Perhaps the most famous alleged use of push polls is in the 2000 United States Republican Party primaries, when it was alleged that George W. Bush’s campaign used push polling to torpedo the campaign of Senator John McCain. Voters in South Carolina reportedly were asked “Would you be more likely or less likely to vote for John McCain for president if you knew he had fathered an illegitimate black child?”, an allegation that had no substance, but planted the idea of undisclosed allegations in the minds of thousands of primary voters[1]. McCain and his wife had in fact adopted a Bangladeshi girl.
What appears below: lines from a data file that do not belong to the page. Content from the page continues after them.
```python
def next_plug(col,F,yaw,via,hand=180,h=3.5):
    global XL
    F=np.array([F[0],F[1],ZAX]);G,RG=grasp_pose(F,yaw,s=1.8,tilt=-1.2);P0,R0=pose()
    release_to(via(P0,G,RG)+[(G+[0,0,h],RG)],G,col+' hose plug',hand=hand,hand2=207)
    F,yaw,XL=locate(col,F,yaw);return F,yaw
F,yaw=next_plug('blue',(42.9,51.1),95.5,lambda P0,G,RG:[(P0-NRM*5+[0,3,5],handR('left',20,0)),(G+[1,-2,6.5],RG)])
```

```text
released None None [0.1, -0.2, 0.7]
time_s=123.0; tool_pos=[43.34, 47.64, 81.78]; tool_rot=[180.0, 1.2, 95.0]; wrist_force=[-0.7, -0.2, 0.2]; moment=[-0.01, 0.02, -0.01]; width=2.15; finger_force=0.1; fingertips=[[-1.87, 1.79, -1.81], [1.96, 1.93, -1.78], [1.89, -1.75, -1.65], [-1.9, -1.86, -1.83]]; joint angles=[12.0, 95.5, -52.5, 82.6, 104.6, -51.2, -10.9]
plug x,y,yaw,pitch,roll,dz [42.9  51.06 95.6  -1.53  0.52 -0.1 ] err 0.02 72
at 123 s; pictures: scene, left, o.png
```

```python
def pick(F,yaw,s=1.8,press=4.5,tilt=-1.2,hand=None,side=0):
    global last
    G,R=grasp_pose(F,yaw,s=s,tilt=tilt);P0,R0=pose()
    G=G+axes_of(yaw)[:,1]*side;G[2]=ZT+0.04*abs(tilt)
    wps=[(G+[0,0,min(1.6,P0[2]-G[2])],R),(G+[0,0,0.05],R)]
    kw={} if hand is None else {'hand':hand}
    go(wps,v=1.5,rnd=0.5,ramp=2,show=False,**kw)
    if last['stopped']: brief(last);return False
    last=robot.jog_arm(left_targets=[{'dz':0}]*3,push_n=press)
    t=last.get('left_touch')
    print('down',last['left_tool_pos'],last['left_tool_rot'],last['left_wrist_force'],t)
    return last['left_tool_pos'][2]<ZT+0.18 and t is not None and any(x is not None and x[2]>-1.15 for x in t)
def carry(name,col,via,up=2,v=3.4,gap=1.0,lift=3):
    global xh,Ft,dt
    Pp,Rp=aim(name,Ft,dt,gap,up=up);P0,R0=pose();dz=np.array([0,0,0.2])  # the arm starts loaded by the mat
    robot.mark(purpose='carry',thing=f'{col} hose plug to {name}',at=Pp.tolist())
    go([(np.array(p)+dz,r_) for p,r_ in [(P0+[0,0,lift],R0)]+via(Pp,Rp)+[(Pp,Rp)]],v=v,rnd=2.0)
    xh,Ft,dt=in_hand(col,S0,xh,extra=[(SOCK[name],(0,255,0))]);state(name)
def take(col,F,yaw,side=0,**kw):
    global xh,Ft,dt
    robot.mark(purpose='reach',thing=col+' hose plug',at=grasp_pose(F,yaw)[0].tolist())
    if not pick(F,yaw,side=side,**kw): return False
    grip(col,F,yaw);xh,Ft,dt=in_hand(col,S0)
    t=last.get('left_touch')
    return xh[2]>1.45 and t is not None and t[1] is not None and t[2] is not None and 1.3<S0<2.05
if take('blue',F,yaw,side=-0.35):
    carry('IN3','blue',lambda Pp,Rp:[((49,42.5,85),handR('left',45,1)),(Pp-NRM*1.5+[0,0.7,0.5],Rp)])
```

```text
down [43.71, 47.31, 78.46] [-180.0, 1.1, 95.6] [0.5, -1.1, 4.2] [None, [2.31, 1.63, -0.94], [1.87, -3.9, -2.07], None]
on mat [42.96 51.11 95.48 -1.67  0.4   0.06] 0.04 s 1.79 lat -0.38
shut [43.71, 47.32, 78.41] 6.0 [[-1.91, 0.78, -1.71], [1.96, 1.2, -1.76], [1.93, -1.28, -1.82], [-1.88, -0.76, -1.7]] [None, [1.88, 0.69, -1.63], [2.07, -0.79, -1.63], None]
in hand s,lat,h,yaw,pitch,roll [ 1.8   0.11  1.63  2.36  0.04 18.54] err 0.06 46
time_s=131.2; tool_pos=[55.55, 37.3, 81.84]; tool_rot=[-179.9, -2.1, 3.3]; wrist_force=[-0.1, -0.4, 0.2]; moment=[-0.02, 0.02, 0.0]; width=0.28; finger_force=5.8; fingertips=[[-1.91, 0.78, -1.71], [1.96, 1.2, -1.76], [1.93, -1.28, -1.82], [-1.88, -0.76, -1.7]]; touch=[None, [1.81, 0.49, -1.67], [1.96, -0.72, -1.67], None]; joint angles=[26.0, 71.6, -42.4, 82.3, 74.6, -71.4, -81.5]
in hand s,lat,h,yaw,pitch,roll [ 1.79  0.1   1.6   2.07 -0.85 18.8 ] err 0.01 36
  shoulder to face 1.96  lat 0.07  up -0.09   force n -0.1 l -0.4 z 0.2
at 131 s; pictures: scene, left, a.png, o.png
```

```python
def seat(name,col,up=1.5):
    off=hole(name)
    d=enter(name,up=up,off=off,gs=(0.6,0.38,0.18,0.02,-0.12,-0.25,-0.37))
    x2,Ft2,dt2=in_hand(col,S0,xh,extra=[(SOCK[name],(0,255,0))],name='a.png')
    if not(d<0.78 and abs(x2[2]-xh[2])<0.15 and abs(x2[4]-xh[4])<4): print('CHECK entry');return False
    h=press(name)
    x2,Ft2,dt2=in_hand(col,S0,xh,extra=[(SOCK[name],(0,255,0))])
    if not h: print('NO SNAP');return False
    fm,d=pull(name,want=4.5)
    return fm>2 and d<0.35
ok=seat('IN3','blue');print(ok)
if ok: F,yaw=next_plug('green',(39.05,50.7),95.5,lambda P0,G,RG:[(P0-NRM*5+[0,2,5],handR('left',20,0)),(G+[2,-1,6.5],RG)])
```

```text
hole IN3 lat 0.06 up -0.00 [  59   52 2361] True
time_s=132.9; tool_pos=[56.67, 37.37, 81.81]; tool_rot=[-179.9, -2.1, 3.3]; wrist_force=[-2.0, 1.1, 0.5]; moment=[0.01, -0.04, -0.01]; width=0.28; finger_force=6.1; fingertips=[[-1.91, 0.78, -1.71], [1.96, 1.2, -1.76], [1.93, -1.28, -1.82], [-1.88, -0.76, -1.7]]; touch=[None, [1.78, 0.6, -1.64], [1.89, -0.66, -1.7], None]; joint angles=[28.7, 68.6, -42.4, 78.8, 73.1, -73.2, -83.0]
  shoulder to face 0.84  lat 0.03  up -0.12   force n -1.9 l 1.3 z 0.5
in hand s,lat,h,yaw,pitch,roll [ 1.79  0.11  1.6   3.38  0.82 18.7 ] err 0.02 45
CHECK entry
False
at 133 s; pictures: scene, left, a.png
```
Another angle on push polling is the practice of providing less than the full complement of possible answers in the available response choices, or by structuring the poll question in such a way that the response is limited in a some way thus biasing the poll by excluding legitimate responses and exaggerating the real level of support for the choices given. In the political context, this is most often done by such actions as limiting the respondent to choosing between the “two major parties”, thus artificially steering the public into thinking only of the two parties that are listed and ignoring the existence of the possibility of electing a minor party. This has been so effective in western democracies that they do indeed tend to have only two major parties, whereas in a well functioning healthy democracy there would statistically be expected to be many more with a fairly even distribution of support, although this phenomenon could also be explained by Duverger’s law instead.

Get this quagmire of a party out of office as soon as possible. They’re ruining our country, an accurate view of moral and family values, and are more interested in consolidating their own powers than sacrificing their lives for the benefit of others……Jesus had something to say about these folks, I think….something about ‘whitewashed tombs’ or a ‘brood of vipers’…..I can’t remember exactly.